I understand that not all of you have had the struggle some of us had, so I am divulging a bit of personal info in hopes you can understand better.

I admit it -- I am one of those "fat" women who (according to some people) "eats too much" and (supposedly) "isn't active". One thing has been constant in my life: no matter what I weighed, there's always been someone who said I was fat.

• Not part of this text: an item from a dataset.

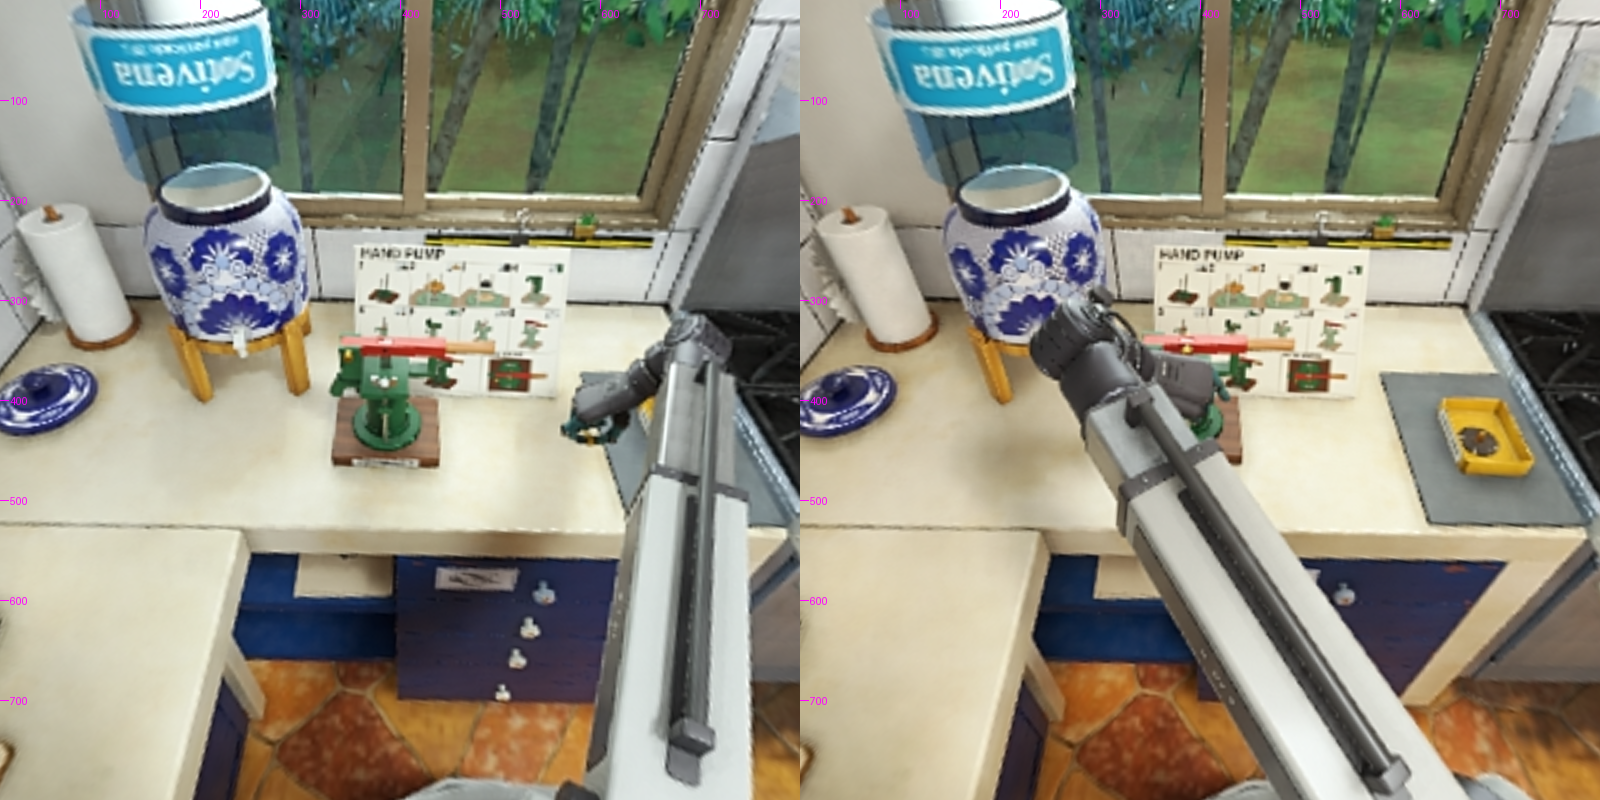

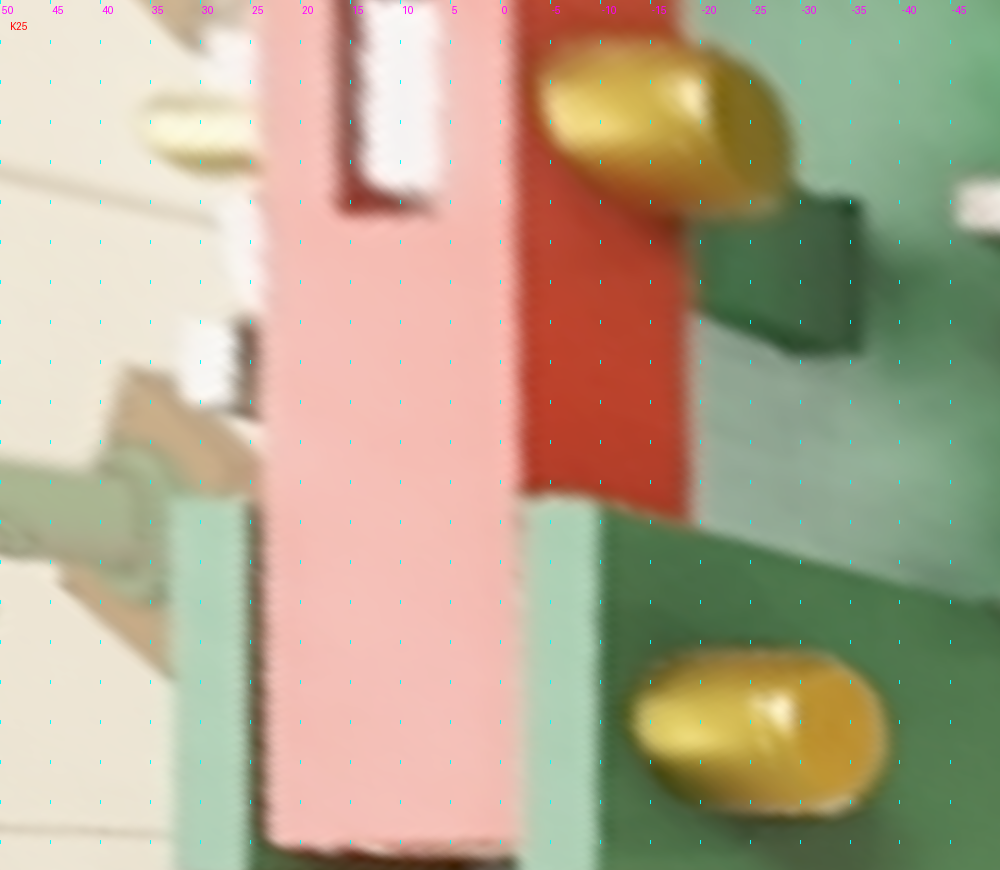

I don't seem to eat as much as my thinner friends, and I don't eat meat, rarely drink, & never do fast-food. And I rarely sit still. I used to blame myself for my weight, believing somehow I was a bad person by having this body type. Over the years I came to realize (through countless diets, doctors, and gym memberships), this is just how I am. I am not the lazy or gluttonous pig that fat people are made out to be. I am not hiding "behind my fat", mentally ill, or a victim of abuse. There is no secret subconscious meaning. And if you want to blame me for what my scale says, you may as well try to blame me for what color my eyes are. Neither is likely to change anytime soon. :wink:

My lowest adult weight was back as a teenager in college. I had so little padding it hurt to lay on a hard surface, I was that bony. However, I still did not fit the government weight chart. With a larger 5'10" frame, I was always a plus size. I remember being ashamed that I had to shop at the fat-people stores, and I'd sneak in during off hours. But I was as active as anyone: I had no car on campus, so I was walking constantly plus Scuba class & swim workouts, visits to the gym, and generally keeping busy. Looking back, I was not overweight, but I was convinced I was because that's what the weight charts and the fashion industry said. Our culture doesn't even let normal weight people relax -- the message is "thinner, thinner!"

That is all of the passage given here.